«Critico il Platone di Reale il marxismo non c’entra»
Vegetti: è essenziale l’autonomia dei dialoghi
di Antonio Carioti (Corriere della Sera, 04.01.2014)
Mario Vegetti non è soltanto autore di importanti studi sul pensiero classico, tra cui L’etica degli antichi (Laterza, 1989) e Quindici lezioni su Platone (Einaudi, 2003). Ha pubblicato anche nel 2004, per la collana «Autentici falsi d’autore» dell’editore Guida, un libretto in cui immaginava l’ipotetico dialogo tra Socrate e uno straniero giunto da Treviri (leggi Karl Marx), contenuto in un inesistente XI libro della Repubblica di Platone. Se a ciò si aggiunge che è stato anche curatore del volume Marxismo e società antica (Feltrinelli, 1977), Vegetti rientra perfettamente nella categoria dei cattedratici orientati ideologicamente a sinistra che Giovanni Reale, nell’intervista apparsa ieri sul «Corriere», ha accusato di aver avversato in ogni modo il suo nuovo paradigma interpretativo del pensiero platonico.
Che cosa pensa della denuncia di Reale?
«È normale che la comunità scientifica sia divisa su temi di estrema complessità. Reale ha elaborato una sua particolare interpretazione di Platone, del tutto rispettabile, che ha sostenuto con vigore e con vasti lavori di ricerca, ma non è condivisa dalla maggioranza degli studiosi, né in Italia né all’estero. Il fatto che abbia trovato ostacoli e difficoltà non ha nulla a che fare con il presunto boicottaggio di professori marxisti intolleranti verso i colleghi cattolici come Reale, ma dipende dall’esistenza di forti dissensi riguardo alle sue teorie».
Però fa specie che un programma di ricerca presentato da uno studioso di spicco come Reale non abbia a suo tempo ottenuto i finanziamenti pubblici che chiedeva.
«È capitato anche a me che alcuni miei progetti fossero bocciati da commissioni esaminatrici, ma non per questo ho pensato di bandire crociate contro gli autori cattolici o heideggeriani. Ho preso atto che i colleghi addetti alla valutazione non la pensavano come me».
Perché sono così controverse le tesi di Reale sulla «dottrina non scritta» di Platone?

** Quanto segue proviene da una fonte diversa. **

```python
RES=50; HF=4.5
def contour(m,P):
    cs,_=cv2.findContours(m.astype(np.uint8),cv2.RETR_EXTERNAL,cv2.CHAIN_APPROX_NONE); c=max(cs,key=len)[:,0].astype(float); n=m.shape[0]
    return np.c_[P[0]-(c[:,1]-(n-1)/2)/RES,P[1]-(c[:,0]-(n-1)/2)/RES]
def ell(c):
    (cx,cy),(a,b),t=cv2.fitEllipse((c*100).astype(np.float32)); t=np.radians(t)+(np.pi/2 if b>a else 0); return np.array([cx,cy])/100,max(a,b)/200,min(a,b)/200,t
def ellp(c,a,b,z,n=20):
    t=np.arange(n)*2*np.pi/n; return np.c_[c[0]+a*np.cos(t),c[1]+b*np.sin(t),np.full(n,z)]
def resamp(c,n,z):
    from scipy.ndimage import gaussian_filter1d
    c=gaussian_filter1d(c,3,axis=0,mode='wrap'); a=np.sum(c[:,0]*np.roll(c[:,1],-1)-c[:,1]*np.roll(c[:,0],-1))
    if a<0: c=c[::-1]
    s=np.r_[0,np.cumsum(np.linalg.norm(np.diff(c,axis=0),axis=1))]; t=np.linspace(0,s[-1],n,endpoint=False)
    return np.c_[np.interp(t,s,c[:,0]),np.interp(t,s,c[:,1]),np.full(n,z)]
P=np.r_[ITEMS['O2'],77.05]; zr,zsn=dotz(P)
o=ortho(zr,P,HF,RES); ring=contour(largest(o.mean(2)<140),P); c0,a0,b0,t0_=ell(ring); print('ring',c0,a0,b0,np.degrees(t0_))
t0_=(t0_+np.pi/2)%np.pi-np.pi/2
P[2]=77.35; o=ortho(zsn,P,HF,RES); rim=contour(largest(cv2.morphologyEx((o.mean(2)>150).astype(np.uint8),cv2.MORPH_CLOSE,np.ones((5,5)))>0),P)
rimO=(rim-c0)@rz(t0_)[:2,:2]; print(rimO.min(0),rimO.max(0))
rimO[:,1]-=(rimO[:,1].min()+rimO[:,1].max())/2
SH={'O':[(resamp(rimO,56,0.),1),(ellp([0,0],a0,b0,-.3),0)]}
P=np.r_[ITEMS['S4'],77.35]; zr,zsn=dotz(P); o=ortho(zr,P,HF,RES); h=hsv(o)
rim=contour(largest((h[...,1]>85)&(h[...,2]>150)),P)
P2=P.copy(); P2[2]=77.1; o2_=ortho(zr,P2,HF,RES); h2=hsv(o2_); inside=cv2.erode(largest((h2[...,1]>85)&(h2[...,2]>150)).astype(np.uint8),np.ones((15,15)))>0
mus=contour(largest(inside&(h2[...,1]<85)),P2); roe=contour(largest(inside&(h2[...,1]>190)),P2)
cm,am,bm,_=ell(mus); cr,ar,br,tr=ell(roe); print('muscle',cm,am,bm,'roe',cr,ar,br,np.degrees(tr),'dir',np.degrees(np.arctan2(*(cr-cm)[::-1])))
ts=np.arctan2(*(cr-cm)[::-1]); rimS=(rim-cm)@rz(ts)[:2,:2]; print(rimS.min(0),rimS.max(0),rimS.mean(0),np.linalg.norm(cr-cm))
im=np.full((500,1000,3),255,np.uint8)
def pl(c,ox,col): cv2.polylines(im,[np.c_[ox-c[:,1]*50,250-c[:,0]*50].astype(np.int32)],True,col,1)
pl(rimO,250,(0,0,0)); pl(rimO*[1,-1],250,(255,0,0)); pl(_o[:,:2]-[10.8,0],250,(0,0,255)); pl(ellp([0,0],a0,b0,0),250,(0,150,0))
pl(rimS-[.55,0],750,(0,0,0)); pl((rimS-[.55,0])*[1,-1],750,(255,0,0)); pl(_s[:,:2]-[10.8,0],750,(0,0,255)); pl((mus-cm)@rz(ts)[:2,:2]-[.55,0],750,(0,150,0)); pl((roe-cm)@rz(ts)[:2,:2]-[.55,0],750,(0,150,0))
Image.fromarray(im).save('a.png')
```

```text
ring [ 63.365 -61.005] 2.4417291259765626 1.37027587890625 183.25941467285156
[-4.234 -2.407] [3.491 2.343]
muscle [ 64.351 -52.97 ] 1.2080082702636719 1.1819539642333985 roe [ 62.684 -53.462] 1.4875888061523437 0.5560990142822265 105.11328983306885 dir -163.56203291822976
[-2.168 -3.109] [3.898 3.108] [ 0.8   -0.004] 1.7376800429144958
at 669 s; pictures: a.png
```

«Esistono alcune testimonianze di Aristotele secondo cui Platone avrebbe insegnato una dottrina che non è contenuta nei suoi dialoghi giunti fino a noi in forma scritta. Tale dottrina ha un carattere fortemente metafisico: in sostanza consiste nel far derivare l’intera realtà da due princìpi supremi, l’Uno e il Molteplice, che poi, per dirla in modo schematico, corrispondono rispettivamente al bene e al male. Secondo me è plausibile che Platone si sia espresso in questo senso discutendo con i suoi allievi. Ma dire che i dialoghi nel loro complesso sono semplicemente un preambolo rispetto alla dottrina metafisica è assolutamente riduttivo. E impoverisce in modo inaccettabile la comprensione del pensiero platonico».

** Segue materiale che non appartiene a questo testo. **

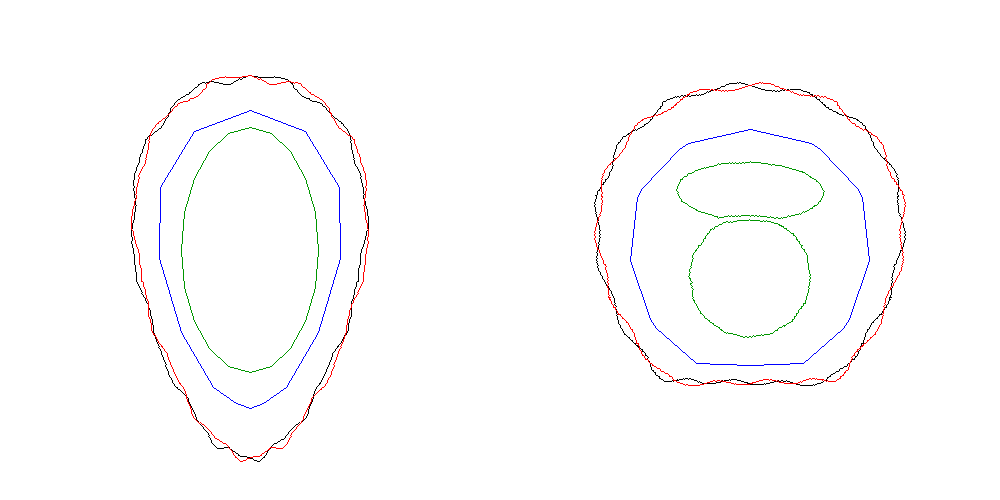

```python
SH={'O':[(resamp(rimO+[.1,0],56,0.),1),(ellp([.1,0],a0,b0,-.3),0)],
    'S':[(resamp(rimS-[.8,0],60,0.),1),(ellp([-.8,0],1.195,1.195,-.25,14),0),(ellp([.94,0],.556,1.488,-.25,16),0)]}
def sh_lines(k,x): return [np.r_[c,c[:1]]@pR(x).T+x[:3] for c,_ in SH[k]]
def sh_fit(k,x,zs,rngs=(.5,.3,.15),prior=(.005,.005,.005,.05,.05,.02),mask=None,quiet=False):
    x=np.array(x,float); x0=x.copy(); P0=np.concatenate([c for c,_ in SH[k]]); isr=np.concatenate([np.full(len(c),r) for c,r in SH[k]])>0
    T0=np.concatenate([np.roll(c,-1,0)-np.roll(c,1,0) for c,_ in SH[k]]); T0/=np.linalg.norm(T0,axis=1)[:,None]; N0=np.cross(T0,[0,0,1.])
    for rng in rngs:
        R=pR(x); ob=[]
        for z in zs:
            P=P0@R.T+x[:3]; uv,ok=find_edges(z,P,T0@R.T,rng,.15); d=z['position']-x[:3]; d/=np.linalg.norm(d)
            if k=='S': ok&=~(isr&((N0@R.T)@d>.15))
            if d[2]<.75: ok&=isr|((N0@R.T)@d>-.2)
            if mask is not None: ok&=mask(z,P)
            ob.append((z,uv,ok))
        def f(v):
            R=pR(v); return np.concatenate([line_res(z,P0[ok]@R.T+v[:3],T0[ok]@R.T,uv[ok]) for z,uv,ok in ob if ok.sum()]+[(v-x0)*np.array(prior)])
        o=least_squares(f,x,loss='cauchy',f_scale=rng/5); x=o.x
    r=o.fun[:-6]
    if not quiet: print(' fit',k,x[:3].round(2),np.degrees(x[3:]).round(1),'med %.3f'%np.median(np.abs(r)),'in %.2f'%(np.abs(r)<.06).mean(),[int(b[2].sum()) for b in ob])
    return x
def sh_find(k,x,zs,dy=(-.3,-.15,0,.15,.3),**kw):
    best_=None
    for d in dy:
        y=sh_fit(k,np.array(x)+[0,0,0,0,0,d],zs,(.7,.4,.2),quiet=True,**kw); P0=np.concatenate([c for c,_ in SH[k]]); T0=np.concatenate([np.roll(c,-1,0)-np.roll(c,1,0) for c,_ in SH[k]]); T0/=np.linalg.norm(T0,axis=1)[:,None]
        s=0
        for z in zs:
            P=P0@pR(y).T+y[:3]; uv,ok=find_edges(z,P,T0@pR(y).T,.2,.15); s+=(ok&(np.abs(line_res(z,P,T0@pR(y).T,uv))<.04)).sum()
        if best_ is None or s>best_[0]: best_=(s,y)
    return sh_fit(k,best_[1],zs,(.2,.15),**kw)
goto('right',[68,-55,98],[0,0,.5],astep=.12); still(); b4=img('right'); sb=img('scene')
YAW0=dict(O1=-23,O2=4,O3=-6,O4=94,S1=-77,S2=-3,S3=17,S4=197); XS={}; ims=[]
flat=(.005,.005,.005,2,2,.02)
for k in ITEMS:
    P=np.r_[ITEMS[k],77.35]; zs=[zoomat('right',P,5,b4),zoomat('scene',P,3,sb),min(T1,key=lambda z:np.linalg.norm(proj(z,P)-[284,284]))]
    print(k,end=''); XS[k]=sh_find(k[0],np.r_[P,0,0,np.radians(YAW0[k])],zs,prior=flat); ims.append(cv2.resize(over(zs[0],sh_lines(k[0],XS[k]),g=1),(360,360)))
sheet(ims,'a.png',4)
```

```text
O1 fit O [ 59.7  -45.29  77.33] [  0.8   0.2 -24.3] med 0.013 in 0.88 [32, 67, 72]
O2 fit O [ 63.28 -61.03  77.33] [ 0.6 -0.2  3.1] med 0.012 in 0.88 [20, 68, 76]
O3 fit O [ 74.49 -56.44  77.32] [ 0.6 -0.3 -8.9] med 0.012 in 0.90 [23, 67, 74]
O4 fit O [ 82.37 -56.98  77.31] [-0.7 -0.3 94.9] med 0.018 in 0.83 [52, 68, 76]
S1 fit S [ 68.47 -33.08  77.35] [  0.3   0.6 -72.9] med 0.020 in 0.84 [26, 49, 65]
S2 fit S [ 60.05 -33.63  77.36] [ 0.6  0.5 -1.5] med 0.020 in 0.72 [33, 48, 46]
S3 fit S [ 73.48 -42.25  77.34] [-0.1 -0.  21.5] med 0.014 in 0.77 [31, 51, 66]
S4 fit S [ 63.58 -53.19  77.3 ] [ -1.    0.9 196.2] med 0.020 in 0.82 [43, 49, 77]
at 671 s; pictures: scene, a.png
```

Quindi l’oggetto del contendere è il rilievo da attribuire ai dialoghi.
«Il problema di fondo è la loro autonomia, il loro pieno valore filosofico. Essi contengono a mio avviso una ricchezza enorme di pensiero, che merita di essere studiata di per se stessa: non possono essere concepiti come una sorta d’introduzione alla dottrina non scritta».

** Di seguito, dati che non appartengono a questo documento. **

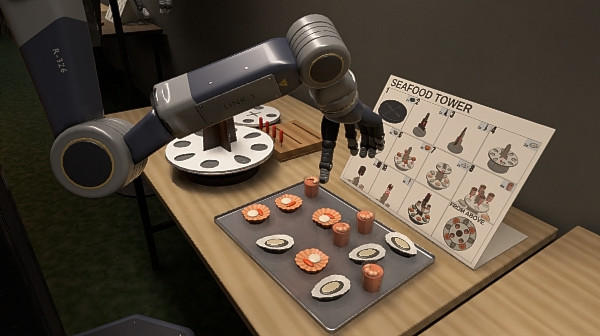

Reale però, nell’intervista al «Corriere», ha sostenuto che «tenendo fermo il principio dell’autonomia dei dialoghi, si può dimostrare tutto e il contrario di tutto».
«Mi sembra francamente un modo di esprimersi un po’ rozzo. I dialoghi sono messe in scena di discussioni su temi filosofici. Quindi rappresentano per loro natura una pluralità di prospettive. Ma il punto è che non è necessario attribuire a Platone (e del resto a nessun altro pensatore) un sistema metafisico chiuso e compatto. Il suo è un insegnamento molto articolato. Colgo invece nell’atteggiamento di Reale un’ansia di riduzione metafisica del pensiero platonico a un’ultima verità che non si può più discutere. Ma, come lei vede, in tutto questo il marxismo non c’entra niente».
I principali studiosi italiani di Platone non seguivano un tempo quell’indirizzo?
«Non è vero, ce n’erano parecchi di matrice idealista. Margherita Isnardi Parente (scomparsa nel 2008) si opponeva tenacemente a Reale, ma era di formazione crociana e aborriva il marxismo. Oggi d’altronde è dall’estero, specie dall’area anglosassone, che giungono le maggiori critiche all’opera di Reale: da studiosi come l’inglese Christopher Rowe, il francese Luc Brisson, il tedesco Michael Erler. Tutti autori completamente estranei al marxismo».